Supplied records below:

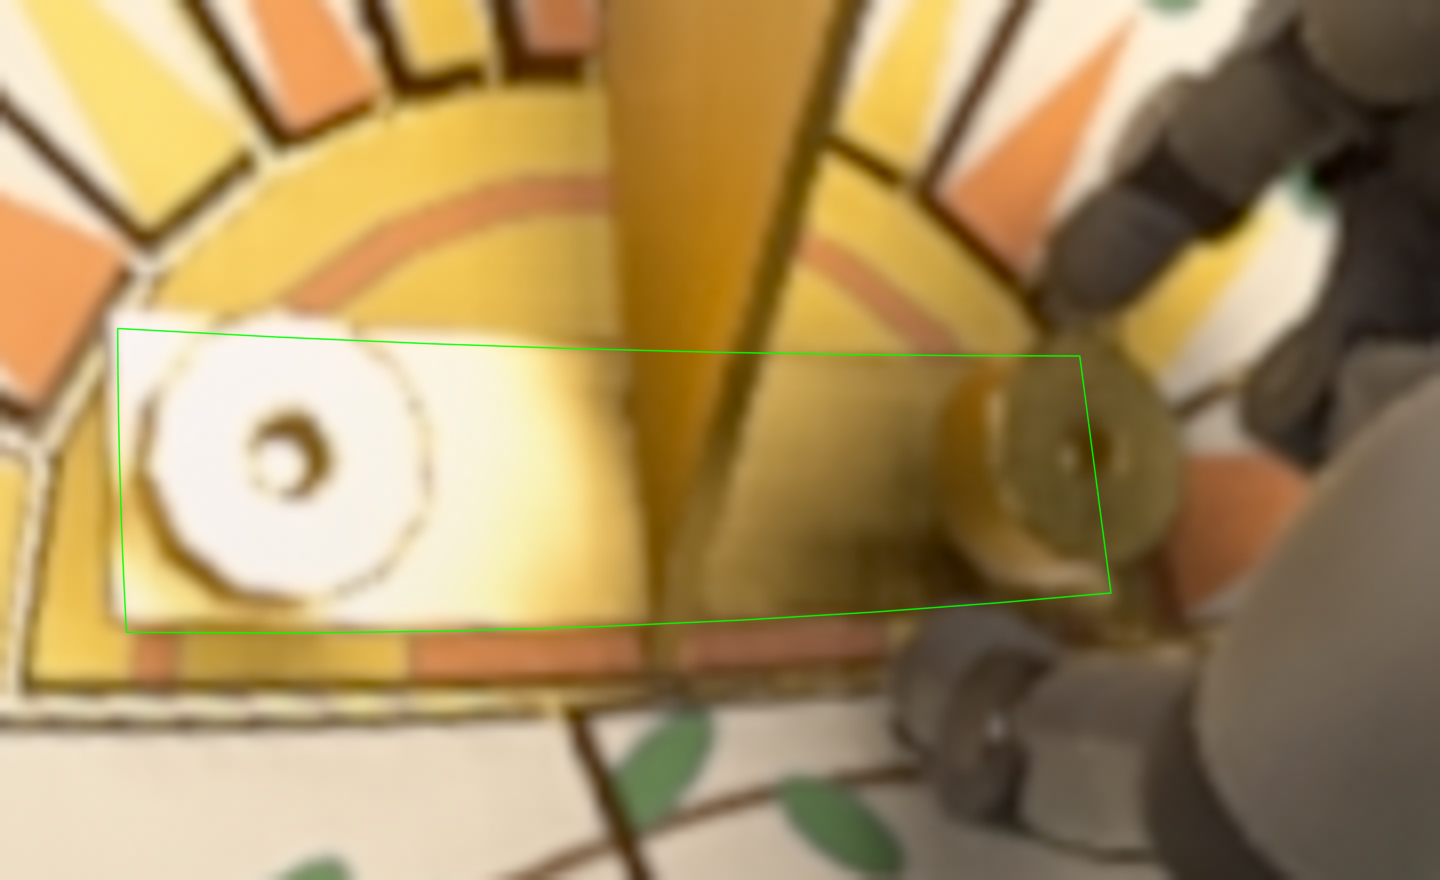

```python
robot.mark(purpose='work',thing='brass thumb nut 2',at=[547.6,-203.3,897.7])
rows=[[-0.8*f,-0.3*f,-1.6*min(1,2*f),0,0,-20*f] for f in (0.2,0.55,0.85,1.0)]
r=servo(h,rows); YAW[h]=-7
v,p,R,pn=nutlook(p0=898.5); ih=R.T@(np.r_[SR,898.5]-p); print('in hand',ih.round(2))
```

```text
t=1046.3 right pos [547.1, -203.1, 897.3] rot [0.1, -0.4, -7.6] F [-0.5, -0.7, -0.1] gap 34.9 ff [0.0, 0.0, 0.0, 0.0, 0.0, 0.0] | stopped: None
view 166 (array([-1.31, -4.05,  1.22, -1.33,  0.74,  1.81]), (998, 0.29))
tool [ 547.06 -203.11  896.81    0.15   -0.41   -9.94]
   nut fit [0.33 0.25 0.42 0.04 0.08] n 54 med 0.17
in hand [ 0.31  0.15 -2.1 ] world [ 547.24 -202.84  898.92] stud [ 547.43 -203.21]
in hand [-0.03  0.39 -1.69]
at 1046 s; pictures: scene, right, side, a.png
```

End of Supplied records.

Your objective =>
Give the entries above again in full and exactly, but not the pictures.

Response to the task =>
```python
robot.mark(purpose='work',thing='brass thumb nut 2',at=[547.6,-203.3,897.7])
rows=[[-0.8*f,-0.3*f,-1.6*min(1,2*f),0,0,-20*f] for f in (0.2,0.55,0.85,1.0)]
r=servo(h,rows); YAW[h]=-7
v,p,R,pn=nutlook(p0=898.5); ih=R.T@(np.r_[SR,898.5]-p); print('in hand',ih.round(2))
```

```text
t=1046.3 right pos [547.1, -203.1, 897.3] rot [0.1, -0.4, -7.6] F [-0.5, -0.7, -0.1] gap 34.9 ff [0.0, 0.0, 0.0, 0.0, 0.0, 0.0] | stopped: None
view 166 (array([-1.31, -4.05,  1.22, -1.33,  0.74,  1.81]), (998, 0.29))
tool [ 547.06 -203.11  896.81    0.15   -0.41   -9.94]
   nut fit [0.33 0.25 0.42 0.04 0.08] n 54 med 0.17
in hand [ 0.31  0.15 -2.1 ] world [ 547.24 -202.84  898.92] stud [ 547.43 -203.21]
in hand [-0.03  0.39 -1.69]
at 1046 s; pictures: scene, right, side, a.png
```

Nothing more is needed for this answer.